Every pregnancy is different

Jay Dee

Every pregnancy is different

Oct 16, 2014

I’ve been keeping a secret from you.  It wasn’t intentional…it just hasn’t really come up.  But we’re at about the half-way mark now, and if I don’t say anything…it’s going to start getting awkward I think.  We’re having another baby boy!  For those who aren’t

EveryPregnancyIsDifferentI’ve been keeping a secret from you.  It wasn’t intentional…it just hasn’t really come up.  But we’re at about the half-way mark now, and if I don’t say anything…it’s going to start getting awkward I think.  We’re having another baby boy!  For those who aren’t keeping count, this is #5.  I know, I know, we’re insane by cultural standards.  We’re way over our 2.1 quota, but we take Genesis 1:28 seriously…plus…we like sex…and as I’ve said before, I have an irrational fear of permanent birth control measures.  As such, the next few months may be a little bit more “pregnancy and birthing” themed than usual…because…well…it’s our blog, and that’s what we’re going through, and I think we may have a few things we can share, and I’m curious about other people’s experiences, so that means surveys about pregnancies most likely.

Having survived four previous pregnancies and planning to survive this (last?) one with our marriage not only intact, but still growing, I thought I’d share something I’ve learned.

Every pregnancy is different

Now, don’t get me wrong, there are similarities between pregnancies, quite a few in fact.  Tiredness is generally expected, morning sickness is fairly prevalent, aches, pains, shortness of breath are all part and parcel of the process, and generally the husband feels a little…unappreciated…during the entire process.  Your wife is focused on the new baby, your family and the community is focused on your wife and generally we’re sort of treated as a sperm donor and financial support.  I’ve learned to accept and understand this phenomenon, and Christina, my wife, is amazing at trying to balance this, but with new expecting fathers and inexperienced expecting mothers, it can be a bit depressing for the husband. I do wonder, I went on some anti-depressants about 6 months after the last baby was born and i’m still taking them through the pregnancy. I don’t know what kind of affect it has on how “hormonal” I’ve been.
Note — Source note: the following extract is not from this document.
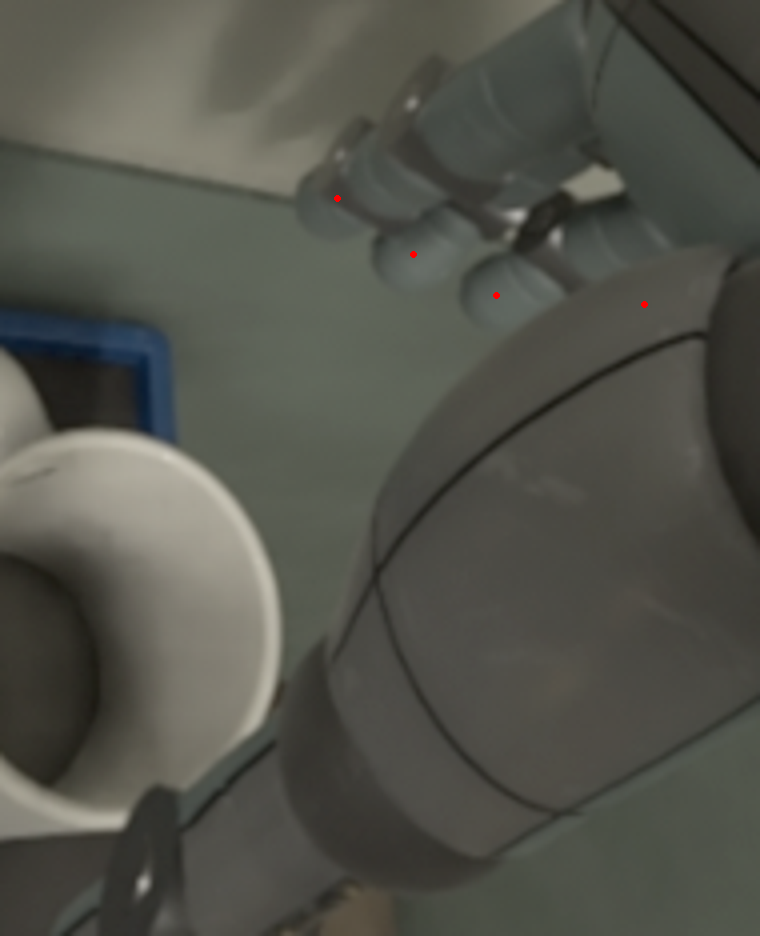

Sorry, sort of got sidetracked there, but I feel bad for new husbands who don’t have the support and experience to balance the massive shift that this brings.

Back to the point: but there are some things that can change during every pregnancy, and I don’t think people are aware of this all the time.  I’ve heard too many young husbands say they dread their wife getting pregnant (as much as they want more children), because of the chaos the last pregnancy was.  I want you to know that there is no guarantee that this one will be the same.  I do feel bad for the past Jay who didn’t get shown the appreciation or given the attention he deserved in the first 2 pregnancies, it got a little better with the 3 and better again with the 4th, but those first 2 were at a rocky point in our lives and his needs got pushed to the back burner.

Emotions during pregnancy

During pregnancy, hormones are going all over the place, some down, most of them up, and this leads to a lot of emotional…variety.  Moods can change by the trimester, by the week, by the day, the hour, or the minute (occasionally by the second).  And it’s not only because of hormones.  I find this … variety … to be more varied in new mothers, and I think it has to do with the additional strain of not really knowing what to expect when you’re expecting…despite having read the book.  Experienced mothers tend to be more stable, because, while pregnancy is still a strain, it’s a known factor.  My wife, now, will recognize that her shift in mood is not “normal” (by non-pregnancy standards) and works hard to counteract these swings.  Actually, she’s quite good at it.  I can’t really say she’s been very “emotional” this pregnancy so far.  Oh, don’t get me wrong, we’ve had a night or two of her being upset because something got blown out of proportion, I mean, you can’t ignore hormones entirely, but it’s nothing like the earlier pregnancies.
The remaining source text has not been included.